Consider second-hand smoke as a parallel. These days, most states not only prohibit smokers from puffing away inside a building, they're not even allowed to stand outside a doorway with a cigarette. In my state, for example, you need to stand 30 feet from an entryway or window if you plan to light up outdoors. Any night of the week, you can see people huddled in the rain around the corner from bars and restaurants, sucking down a quick smoke before they get totally soaked.

Is there a danger to one's health from walking into a building where a smoker is standing closer than 30 feet? Of course not. It's the aesthetics of smelling cigarette smoke that people object to, and likewise, it's the odor of grilled meat that causes New Yorkers to start squawking.

Truth is, most food vendors won't be affected if New York cracks down on charcoal grilling. Vendors who operate the food trucks found all over the city use propane-powered grills.

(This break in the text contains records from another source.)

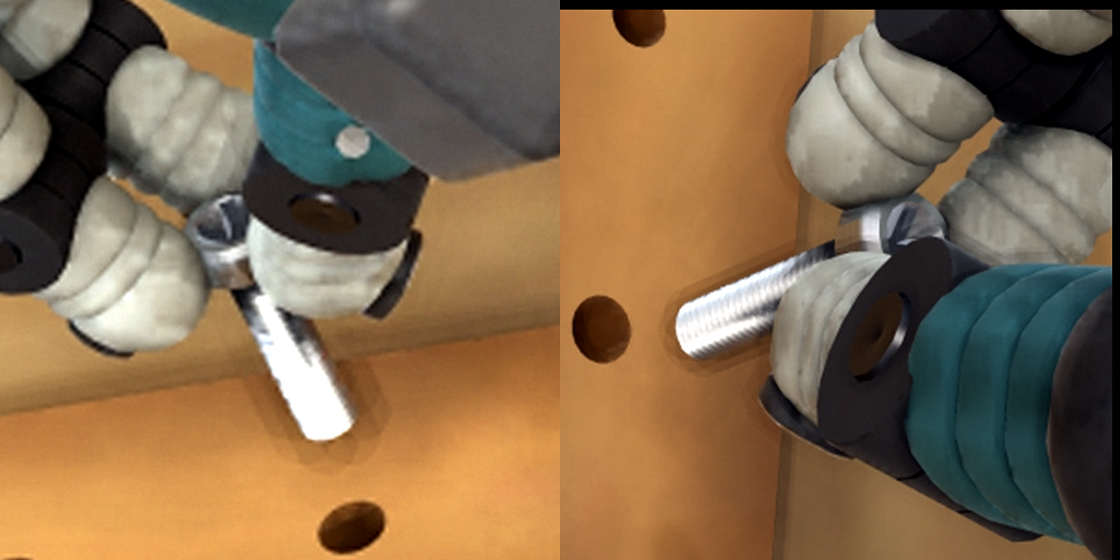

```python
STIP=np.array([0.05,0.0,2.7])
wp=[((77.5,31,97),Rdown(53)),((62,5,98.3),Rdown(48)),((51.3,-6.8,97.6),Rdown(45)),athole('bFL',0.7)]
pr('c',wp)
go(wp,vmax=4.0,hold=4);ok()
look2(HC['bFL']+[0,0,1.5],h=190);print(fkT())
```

And of all the issues New Yorkers could rightly complain about (reckless cabbies, piles of trash on the sidewalk on garbage day, hustlers, muggers and pickpockets who make a living ripping people off) the smell of grilled chicken is pretty far down the list.

I used to live in Manhattan, and I guess it has to be chalked up to one of the incongruities of modern life that New Yorkers can step over a homeless person sleeping on a subway grate without even a momentary concern, but if a guy is cooking chicken on the sidewalk?

Something's gotta be done about that!

The opinions expressed in this commentary are those of Dan Murphy, a veteran journalist and columnist.